Le projet Eurothine, démarche collaborative internationale initiée par la Commission Européenne en 2004 et formellement achevée en 2007, a pour objectif de mesurer les inégalités de santé en Europe et de dégager des stratégies pour les réduire. L'étude qui a mobilisé plus de 50 chercheurs européens est alimentée d'une part par les données épidémiologiques, sociales, économiques émanant des pays de la communauté contributeurs au projet et d'autre part par les éléments recueillis lors d'interviews de plusieurs dizaines de milliers d'européens répartis dans plus de 20 pays de l'union.
Une partie de ce très important travail de recueil et d'analyse est consacré à la mesure de l'influence des différents types de système de santé sur les inégalités d'état de santé observées et perçues au sein des populations européennes. Pour cette étude particulière, les pays sont répartis suivant 4 catégories socio-politiques : social démocratie, démocratie chrétienne, démocratie libérale et démocraties "tardives " (Espagne et Portugal). Les inégalités d'état de santé sont présentes dans tous les types socio-politiques mais sont plus marquées dans les démocraties dites "tardives", y compris en tenant compte du niveau d'études qui reste un paramètre discriminant majeur dans tous les pays.
Pour ce qui est des différents types de régimes de protection sociale, les pays du sud de l'Europe (Espagne, Portugal, Italie, Grèce) présentent les plus fortes inégalités, sauf pour les patients présentant des maladies chroniques, alors que les pays ayant adopté un système de type "bismarckien" (*), dont la France, ont les plus faibles. Pour ce qui est des autres systèmes, les pays scandinaves sont moins bien placés que les régimes anglo-saxons libéraux ou est-européens, peut-être que parce que l'attente y est plus forte compte tenu d'un niveau sanitaire moyen déjà très élevé.
Enfin les inégalités homme-femme en matière d'état perçu de santé montrent que les femmes sont plus nombreuses que les hommes à décrire leur état de santé comme mauvais ou médiocre dans plusieurs pays, alors que dans d'autres (Belgique, France, Allemagne, Irlande), il n' a pas été trouvé de différences.

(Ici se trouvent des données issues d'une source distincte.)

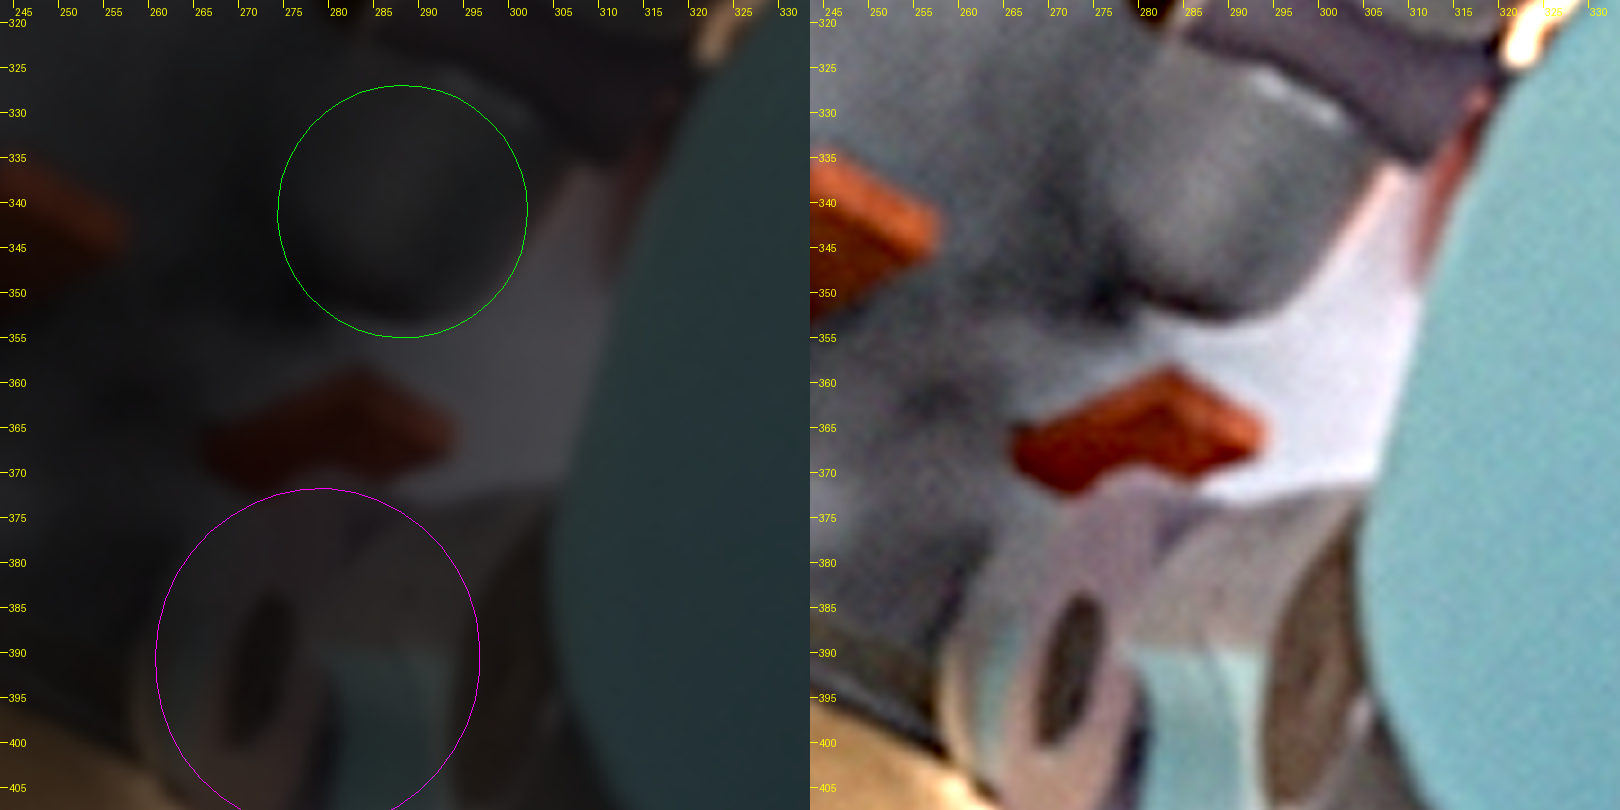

Il reste difficile de tirer des conclusions définitives de ces études statistiques complexes, mais il semble se dégager un avantage en faveur des systèmes de protection sociale fondés sur la solidarité collective mutualisée comme le réalise le système français d'assurance maladie universelle. Néanmoins, il persiste dans tous les cas des inégalités d'état de santé que les auteurs de ce rapport pensent correctibles sous réserve de décisions politiques fortes portant notamment sur l'éducation et le niveau d'emploi.

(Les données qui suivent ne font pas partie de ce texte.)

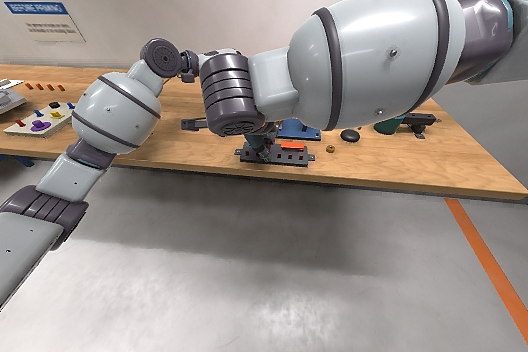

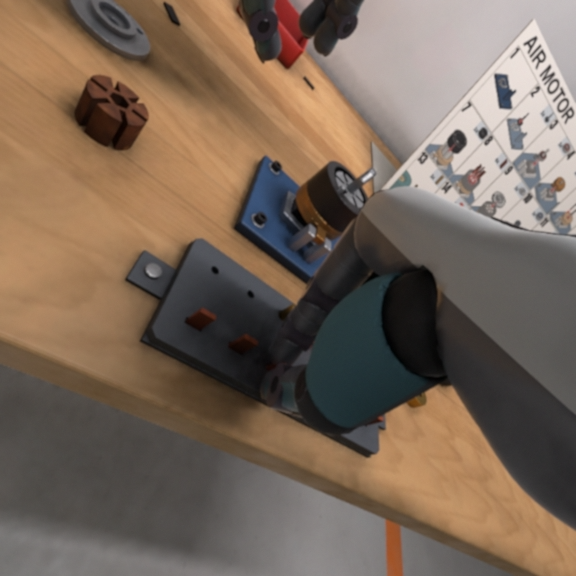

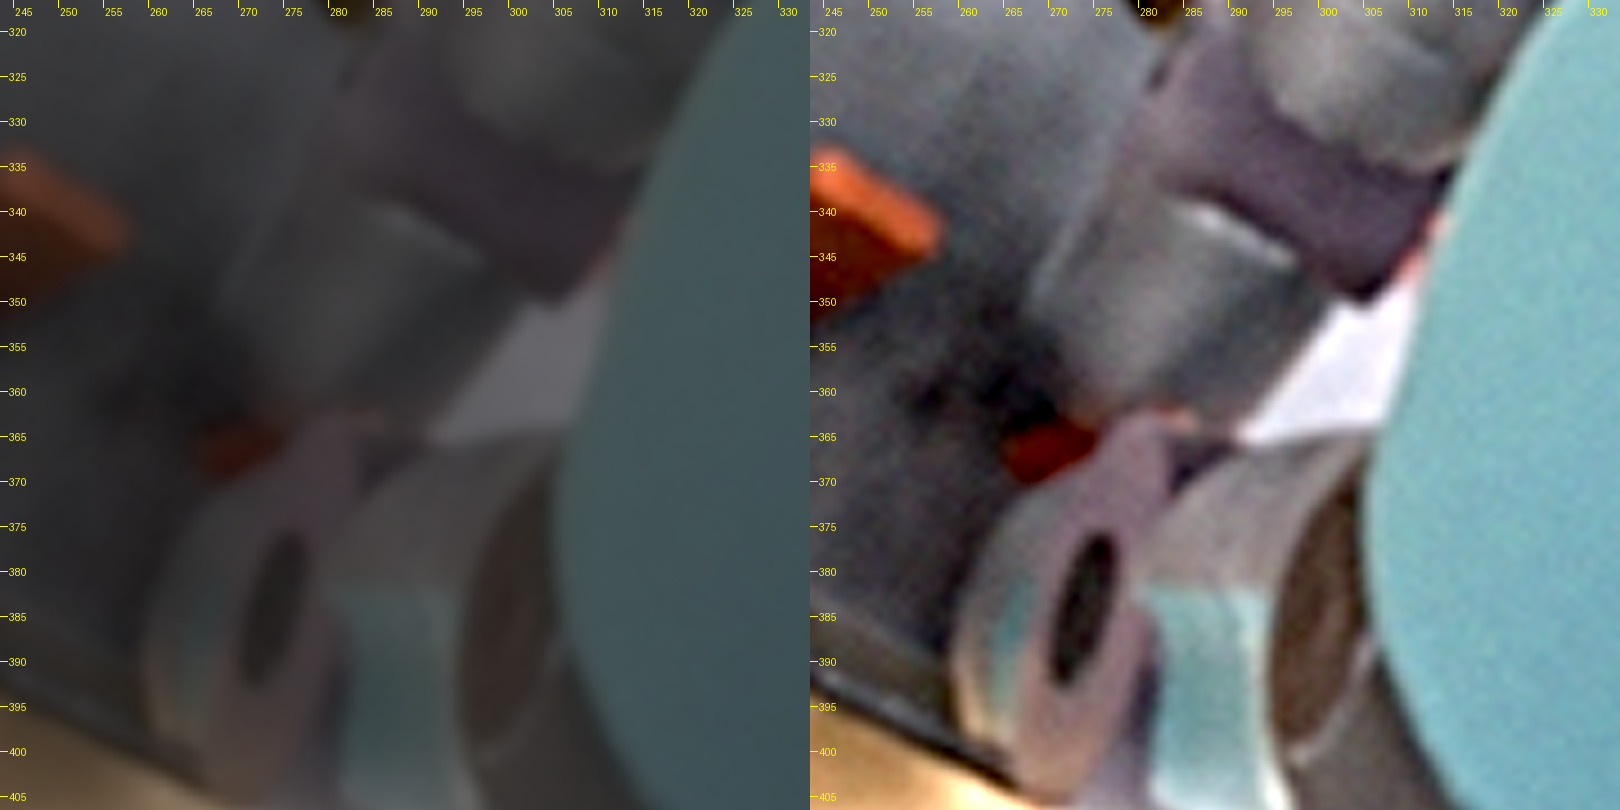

(*) Bismarckien : du nom du chancelier Otto von Bismarck (1815-1898) qui mit en place un tel système en Allemagne au XIXième siècle ; se dit d'un système de protection sociale obligatoire s'adressant préférentiellement aux travailleurs dans une logique assurantielle, alimenté par les cotisations prélevées sur les salaires et dont la gestion est confiée aux partenaires sociaux. On lui oppose habituellement les systèmes dits "beveridgiens", du nom d'un économiste anglais William Henry Beveridge (1879-1963), dont l'objectif est d'assurer une protection sociale uniforme minimale à tous les citoyens alimentée par l'impôt.